Husband and I have knack for making life complicated. We’re accident prone, the two of us, together and separately. We both like to take the long way, the back roads, with the windows rolled down even if it’s raining a little.
We like to make things from scratch, like noodles and pies and soup, even if we don’t have a recipe or a professional at hand. We like to mix our drinks strong. We like to make big plans and then take our time getting there.
We like to do things ourselves. Like, you know, finishing houses.
I think we drive our families crazy.
We must. We drive ourselves crazy. I mean, we’ve only moved six times in the last six years of marriage. We’re only on our third major home renovation/construction.
We’re only, almost, almost, almost done.
But not quite, despite the fact that it’s all we’ve been doing for the last two months: get up, clean up the dishes from the night before, get dressed, go to work, come home, put on work clothes, find a project, tile something, varnish something, sweep something, move something, put carpet on something, saw something, paint something, look at the clock and say “damn, it’s 10 already,” and then wonder out loud what to have for supper while you pour a bowl of cereal and pull the popsicles from the freezer.
Needless to say, we’re kind of tired. And between the dreary weather, our less than adequate diet, all the mud being tracked in on the floor and the saw dust in the air, I’m not surprised to find we’re slipping a bit.
A few weeks ago Husband called me while I was on the road to a photo shoot.
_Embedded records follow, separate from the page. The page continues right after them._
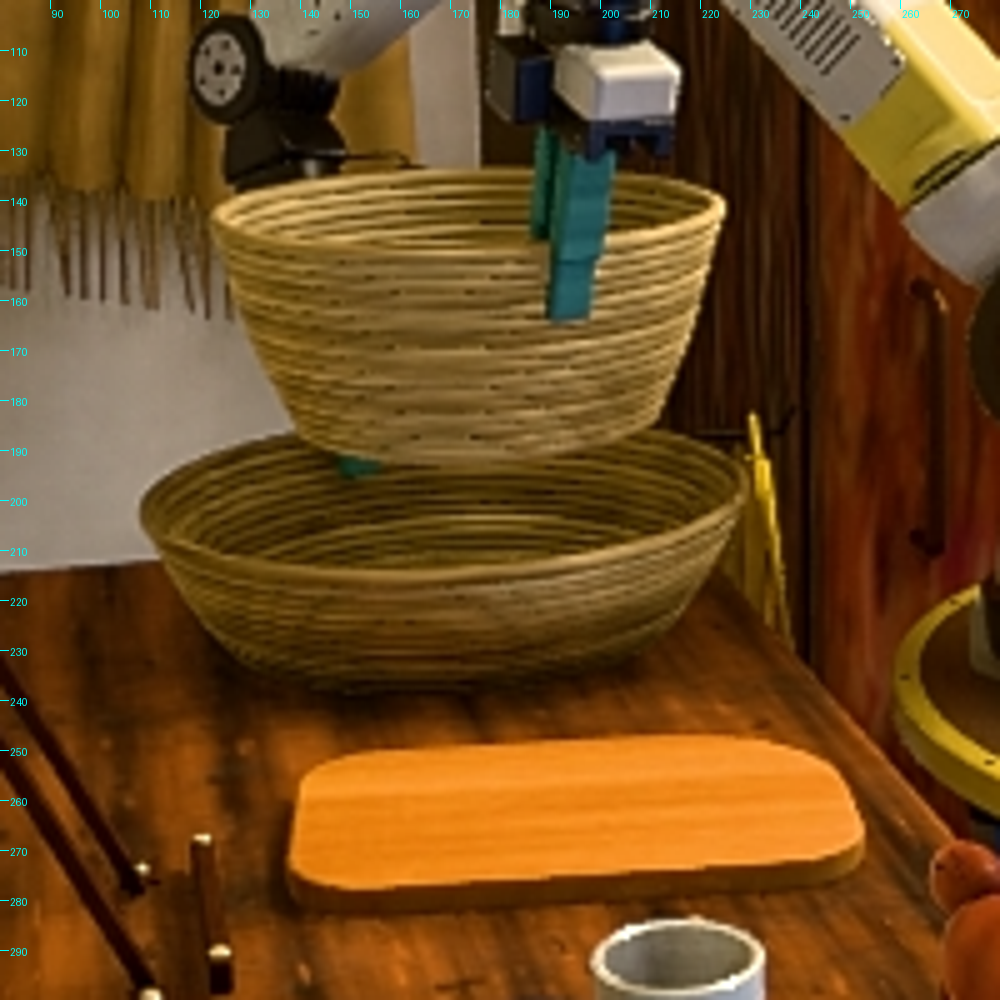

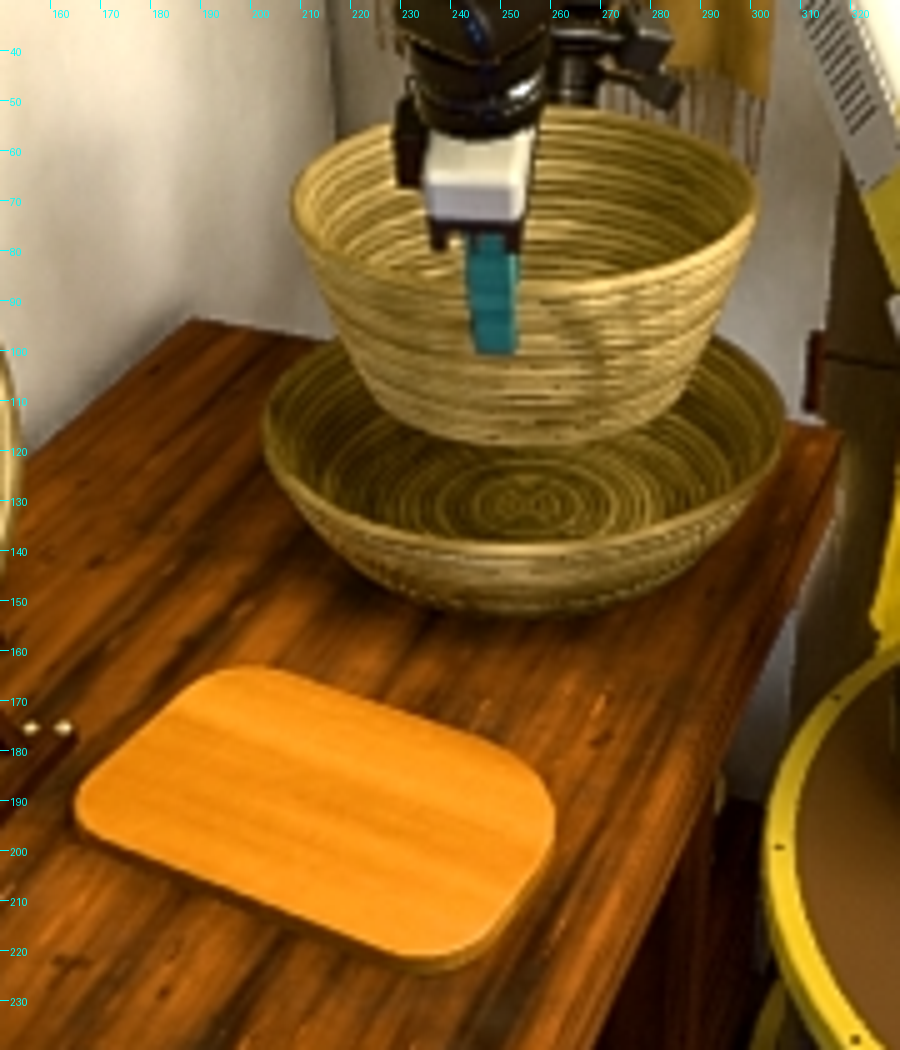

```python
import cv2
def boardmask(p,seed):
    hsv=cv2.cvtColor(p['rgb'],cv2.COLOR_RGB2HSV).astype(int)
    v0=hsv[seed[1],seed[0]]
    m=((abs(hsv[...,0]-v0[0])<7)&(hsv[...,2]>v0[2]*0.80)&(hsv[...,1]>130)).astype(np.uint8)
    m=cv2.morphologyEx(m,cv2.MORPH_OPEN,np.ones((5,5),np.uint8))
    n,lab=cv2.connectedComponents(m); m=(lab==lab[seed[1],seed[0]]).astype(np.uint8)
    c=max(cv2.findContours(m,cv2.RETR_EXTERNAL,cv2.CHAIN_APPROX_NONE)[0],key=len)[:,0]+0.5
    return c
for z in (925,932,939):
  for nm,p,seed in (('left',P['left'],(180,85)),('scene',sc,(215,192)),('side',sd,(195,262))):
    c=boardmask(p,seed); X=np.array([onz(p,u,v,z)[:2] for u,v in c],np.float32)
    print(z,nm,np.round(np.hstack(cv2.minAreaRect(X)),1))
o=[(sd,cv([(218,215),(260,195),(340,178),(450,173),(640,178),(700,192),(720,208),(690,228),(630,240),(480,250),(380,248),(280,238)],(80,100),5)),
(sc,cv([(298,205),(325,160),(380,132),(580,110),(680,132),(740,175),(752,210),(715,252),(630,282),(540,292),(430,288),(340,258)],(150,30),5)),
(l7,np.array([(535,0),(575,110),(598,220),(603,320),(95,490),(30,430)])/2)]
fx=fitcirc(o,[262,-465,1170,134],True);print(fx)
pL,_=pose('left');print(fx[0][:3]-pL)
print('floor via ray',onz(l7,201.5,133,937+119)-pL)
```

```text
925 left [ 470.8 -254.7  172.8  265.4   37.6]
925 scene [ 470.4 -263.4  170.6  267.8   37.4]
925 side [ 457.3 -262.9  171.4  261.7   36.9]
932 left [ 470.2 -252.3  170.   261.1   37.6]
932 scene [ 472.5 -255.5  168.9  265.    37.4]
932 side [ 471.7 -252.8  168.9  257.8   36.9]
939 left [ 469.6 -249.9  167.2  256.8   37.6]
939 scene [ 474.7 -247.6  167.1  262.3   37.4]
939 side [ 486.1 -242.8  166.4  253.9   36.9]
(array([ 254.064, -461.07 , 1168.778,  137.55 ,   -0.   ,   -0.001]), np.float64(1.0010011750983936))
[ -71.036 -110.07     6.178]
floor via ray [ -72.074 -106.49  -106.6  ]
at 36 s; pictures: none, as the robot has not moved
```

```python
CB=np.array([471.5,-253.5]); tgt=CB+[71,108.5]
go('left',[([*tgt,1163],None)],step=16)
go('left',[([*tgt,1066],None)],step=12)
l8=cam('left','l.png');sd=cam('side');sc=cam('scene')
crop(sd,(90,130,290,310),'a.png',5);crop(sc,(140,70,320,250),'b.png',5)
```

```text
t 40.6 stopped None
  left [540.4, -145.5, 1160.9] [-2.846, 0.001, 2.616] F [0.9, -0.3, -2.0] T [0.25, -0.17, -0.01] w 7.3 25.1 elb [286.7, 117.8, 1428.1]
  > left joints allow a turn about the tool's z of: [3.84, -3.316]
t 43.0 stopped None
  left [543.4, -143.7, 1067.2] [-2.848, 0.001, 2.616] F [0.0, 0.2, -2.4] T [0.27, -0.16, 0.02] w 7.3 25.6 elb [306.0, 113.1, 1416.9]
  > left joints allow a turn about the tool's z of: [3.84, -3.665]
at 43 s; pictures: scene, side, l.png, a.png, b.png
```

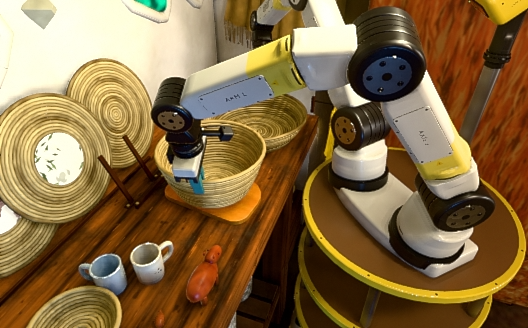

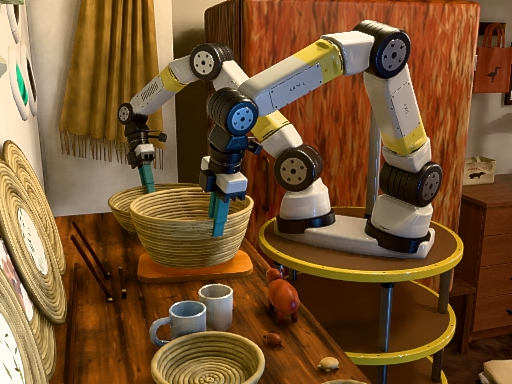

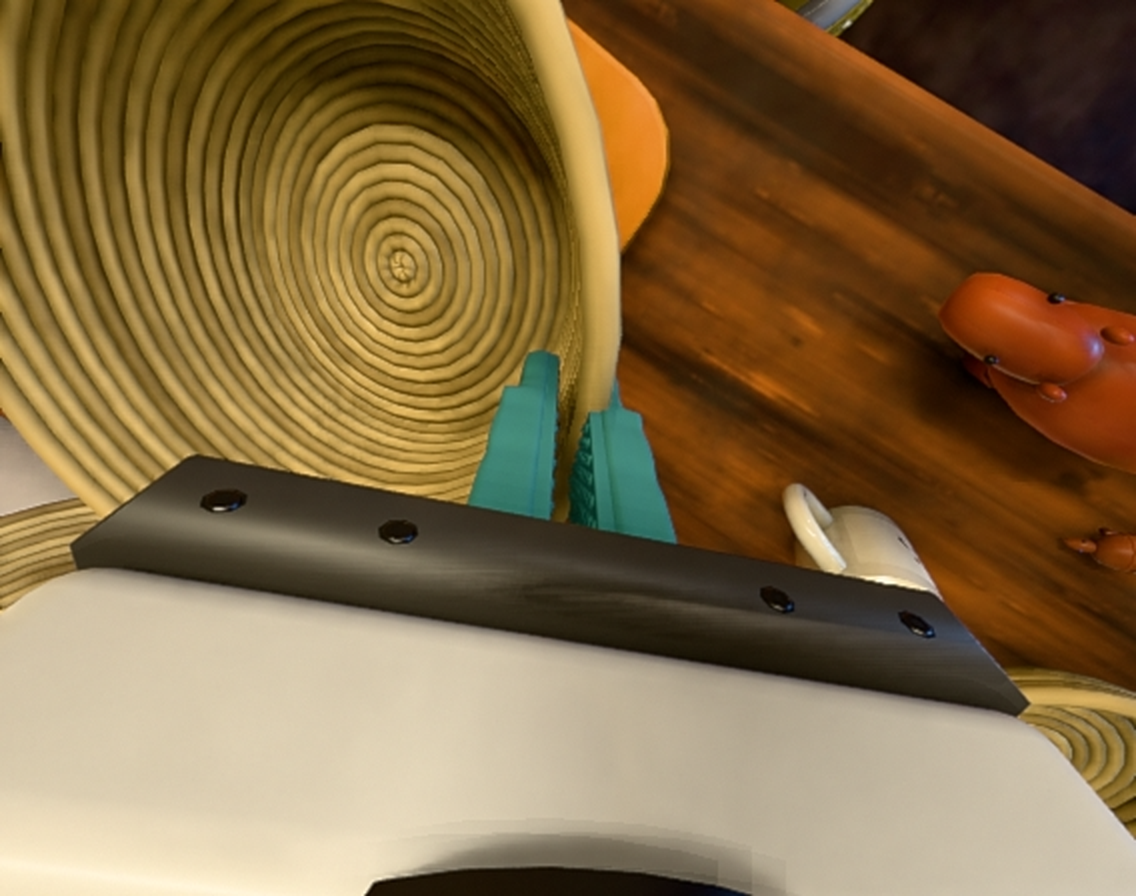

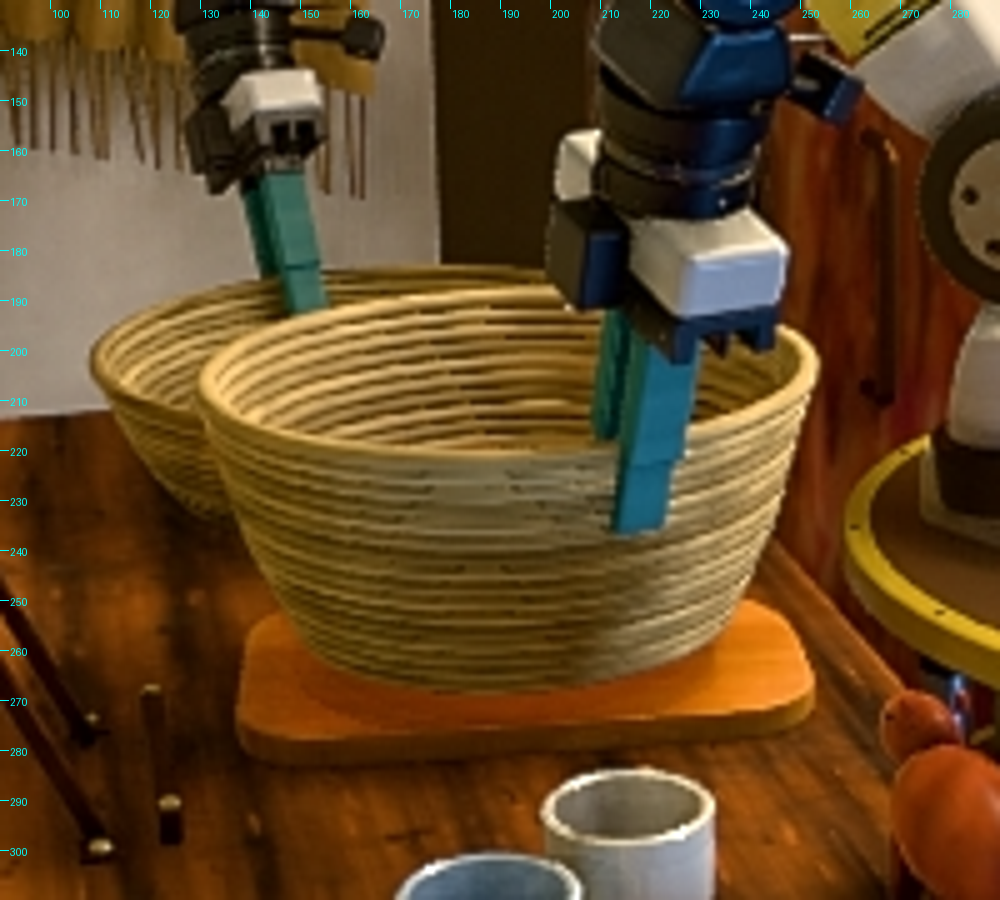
He had to tell me he just got out of the bathroom to discover that he had been walking around all day with a pair of my pink underwear shoved up the sleeve of his shirt, a result of a quick attempt at finishing the laundry.
I wondered out loud if they were my pretty pink underwear or my raggedy, embarrassing pink underwear.
He said it didn’t matter, his wife’s underwear up his sleeve at work was embarrassing, pretty or not.
And now I’ve gone and put it on the internet, which I guess, is probably even more embarrassing.
But whatever. It’s funny. I laughed hysterically at the thought. So did my friend in the passenger seat of the car as I relayed the sad story of what our lives have become.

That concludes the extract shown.